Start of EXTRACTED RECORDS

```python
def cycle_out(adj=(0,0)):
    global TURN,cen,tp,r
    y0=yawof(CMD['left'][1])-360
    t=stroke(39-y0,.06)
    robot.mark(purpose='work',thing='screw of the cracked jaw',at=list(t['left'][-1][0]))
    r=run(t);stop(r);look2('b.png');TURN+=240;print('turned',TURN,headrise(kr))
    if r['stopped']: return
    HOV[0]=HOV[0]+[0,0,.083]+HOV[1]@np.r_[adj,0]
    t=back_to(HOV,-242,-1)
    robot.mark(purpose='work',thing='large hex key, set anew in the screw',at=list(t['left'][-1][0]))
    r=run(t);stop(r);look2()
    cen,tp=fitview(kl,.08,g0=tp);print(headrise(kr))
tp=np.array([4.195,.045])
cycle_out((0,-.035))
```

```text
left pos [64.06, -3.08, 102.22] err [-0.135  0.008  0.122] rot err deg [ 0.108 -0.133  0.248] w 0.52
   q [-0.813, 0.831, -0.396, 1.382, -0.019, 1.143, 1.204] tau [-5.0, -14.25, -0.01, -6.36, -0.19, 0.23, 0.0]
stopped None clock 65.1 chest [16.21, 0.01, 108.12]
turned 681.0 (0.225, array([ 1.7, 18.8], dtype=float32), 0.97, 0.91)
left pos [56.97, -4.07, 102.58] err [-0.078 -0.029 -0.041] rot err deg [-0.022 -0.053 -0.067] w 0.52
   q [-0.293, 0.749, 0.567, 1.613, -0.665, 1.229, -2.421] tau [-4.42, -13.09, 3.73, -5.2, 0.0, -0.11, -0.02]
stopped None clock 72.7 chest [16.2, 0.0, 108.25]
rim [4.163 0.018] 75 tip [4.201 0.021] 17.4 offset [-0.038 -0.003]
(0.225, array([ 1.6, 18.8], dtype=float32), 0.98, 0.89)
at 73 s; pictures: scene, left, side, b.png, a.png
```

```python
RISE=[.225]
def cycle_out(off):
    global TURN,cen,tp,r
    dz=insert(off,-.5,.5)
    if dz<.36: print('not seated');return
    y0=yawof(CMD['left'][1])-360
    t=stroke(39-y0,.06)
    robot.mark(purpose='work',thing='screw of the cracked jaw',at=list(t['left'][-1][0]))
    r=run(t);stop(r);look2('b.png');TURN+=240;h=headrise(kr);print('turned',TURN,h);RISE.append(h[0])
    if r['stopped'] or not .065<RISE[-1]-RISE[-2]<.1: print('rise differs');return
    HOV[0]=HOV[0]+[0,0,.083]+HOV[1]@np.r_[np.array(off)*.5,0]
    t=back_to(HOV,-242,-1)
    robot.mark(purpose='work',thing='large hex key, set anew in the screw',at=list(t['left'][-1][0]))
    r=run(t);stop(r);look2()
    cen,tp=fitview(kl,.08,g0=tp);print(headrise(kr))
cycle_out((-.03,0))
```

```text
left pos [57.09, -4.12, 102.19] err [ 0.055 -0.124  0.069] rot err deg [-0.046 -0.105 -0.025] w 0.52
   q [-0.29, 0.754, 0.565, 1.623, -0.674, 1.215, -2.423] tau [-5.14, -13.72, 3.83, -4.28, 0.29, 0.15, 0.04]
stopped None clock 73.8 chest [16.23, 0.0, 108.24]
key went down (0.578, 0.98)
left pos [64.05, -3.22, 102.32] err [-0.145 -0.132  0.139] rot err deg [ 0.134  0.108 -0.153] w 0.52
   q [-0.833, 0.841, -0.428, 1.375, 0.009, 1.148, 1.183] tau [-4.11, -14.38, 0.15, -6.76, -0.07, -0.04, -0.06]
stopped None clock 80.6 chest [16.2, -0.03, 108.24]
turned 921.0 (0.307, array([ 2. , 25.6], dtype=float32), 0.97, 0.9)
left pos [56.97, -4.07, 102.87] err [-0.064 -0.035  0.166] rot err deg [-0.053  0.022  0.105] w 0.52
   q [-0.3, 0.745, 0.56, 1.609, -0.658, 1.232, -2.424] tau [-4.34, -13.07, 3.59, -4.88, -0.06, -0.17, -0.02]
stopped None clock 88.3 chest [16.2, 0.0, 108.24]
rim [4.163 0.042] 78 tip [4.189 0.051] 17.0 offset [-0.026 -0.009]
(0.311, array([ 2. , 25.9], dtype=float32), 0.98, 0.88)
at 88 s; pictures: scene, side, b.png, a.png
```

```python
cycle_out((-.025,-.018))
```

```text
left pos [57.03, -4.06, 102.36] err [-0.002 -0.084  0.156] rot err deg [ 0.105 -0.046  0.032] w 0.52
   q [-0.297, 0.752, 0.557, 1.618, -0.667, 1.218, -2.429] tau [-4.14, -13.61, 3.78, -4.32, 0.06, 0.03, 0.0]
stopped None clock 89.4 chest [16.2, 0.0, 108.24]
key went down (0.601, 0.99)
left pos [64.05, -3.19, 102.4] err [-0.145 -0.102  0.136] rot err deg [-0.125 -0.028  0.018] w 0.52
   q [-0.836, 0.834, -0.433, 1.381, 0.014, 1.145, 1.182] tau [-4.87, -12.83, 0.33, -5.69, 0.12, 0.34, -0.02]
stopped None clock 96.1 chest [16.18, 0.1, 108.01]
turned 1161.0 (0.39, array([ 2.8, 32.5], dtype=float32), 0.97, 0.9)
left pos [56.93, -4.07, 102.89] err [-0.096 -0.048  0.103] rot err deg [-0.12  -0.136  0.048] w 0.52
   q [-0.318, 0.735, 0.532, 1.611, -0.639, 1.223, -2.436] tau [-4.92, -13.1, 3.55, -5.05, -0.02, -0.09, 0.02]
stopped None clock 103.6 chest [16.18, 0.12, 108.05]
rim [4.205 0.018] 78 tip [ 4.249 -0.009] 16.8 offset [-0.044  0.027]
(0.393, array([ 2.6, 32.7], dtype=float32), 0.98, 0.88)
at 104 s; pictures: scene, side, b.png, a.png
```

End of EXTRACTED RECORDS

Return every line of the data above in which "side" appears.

at 73 s; pictures: scene, left, side, b.png, a.png
at 88 s; pictures: scene, side, b.png, a.png
at 104 s; pictures: scene, side, b.png, a.png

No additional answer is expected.